The MBA is both revered and reviled. To boosters it has advanced the science of management and helped companies, and countries, to grow. Detractors say that it offers little of practical value and instills in students a sense of infallibility that can sink companies and knock economies sideways.
The critics are currently the louder of the two, claiming that particularly the full-time, campus-based MBA has reached saturation point, with too many mediocre courses chasing too few candidates. The Financial Times recently likened them to “the Grand Tour of business education in an age of Airbnb.”
There is a widespread feeling that full-time MBAs are on their last legs, conceded Sangeet Chowfla, the president of the Graduate Management Admission Council, a business-school association. Decline allegedly is hastened by competing qualifications, such as the Masters in Management. “MiMs” have much the same syllabus as MBAs, but take students without management experience straight from undergraduate degrees. They often cost half as much and do not make participants interrupt their careers to study. Such degrees long have been popular at European business schools, and now Americans are following suit.
Non-MBAs now attract 35 percent of people who sit for the GMAT, the de-facto business-school entrance exam, up from 30 percent five years ago. MBAs’ share has dipped proportionately. When King’s College London launches a business school in November, it will offer specialized masters courses, but no MBAs. Stephen Bach, the school’s dean, said that employers like to recruit younger students because they are more flexible and “culturally attuned.”
Look across the world, though, and MBA programs are thriving. The “popular myth” of their demise is exactly that, Chowfla said. Rapid growth in the overall business-education market has offset MBAs’ declining share. Global applications to MBA programs in the 2016/2017 academic year grew by 6 percent, according to GMAC. In Asia they rose by 13 percent: 132,000 students now apply to Asian schools, nearly as many as to American ones. Applications in Europe increased by 3 percent. American courses that enroll more than 200 MBA students, which dominate The Economist’s ranking of MBA programs, report a 4-percent rise.
Demand has, it is true, fallen at smaller American schools. Those with fewer than 200 students saw applications drop by 6 percent this year. These schools enroll around half of all students in America, but they face distinct pressures.
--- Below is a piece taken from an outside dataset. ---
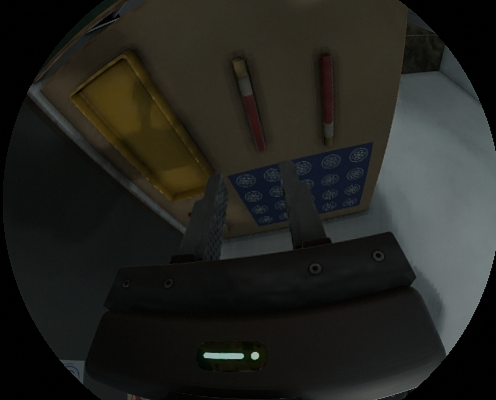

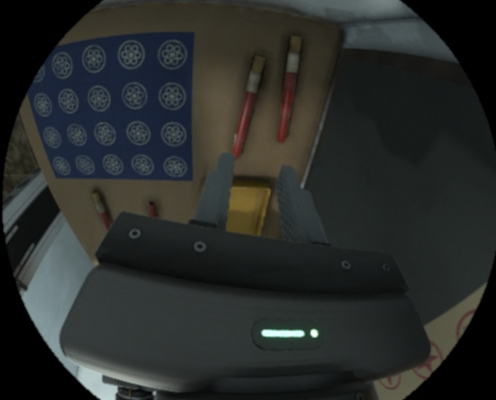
One is Donald Trump. In a survey by Carrington Crisp, a consultancy, around 40 percent of potential applicants said that the new president had discouraged them from studying in the country, with only 3 percent saying that he made them more likely to study there. His anti-immigrant administration’s plans to tighten the rules for graduate work visas may have something to do with this.
“International students are feeling left behind,” explained one, who had opted to study in France instead of America.
Dislike of Trumpism will not deter applicants from the finest American establishments. Few institutions anywhere can match the cachet of Harvard, Wharton or Kellogg, which charge a premium as a result. Second-tier American programs are nearly as expensive, but nowhere near as prestigious. Foreign students may opt for cheaper courses in countries with brighter job prospects. That bodes well for non-American MBA programs.
One partial exception is Britain. British schools lure students from the European Union, in part because they enjoy an automatic right to work at London’s big banks and professional-services firms. Brexit will change that. However, British programs are at least getting cheaper for non-Brits: The collapse in the pound since the Brexit vote in June 2016 has cut the cost to Europeans of attending London Business School by $16,000, for instance. That may help explain why three in every four British schools report a rise in applications this year, according to GMAC.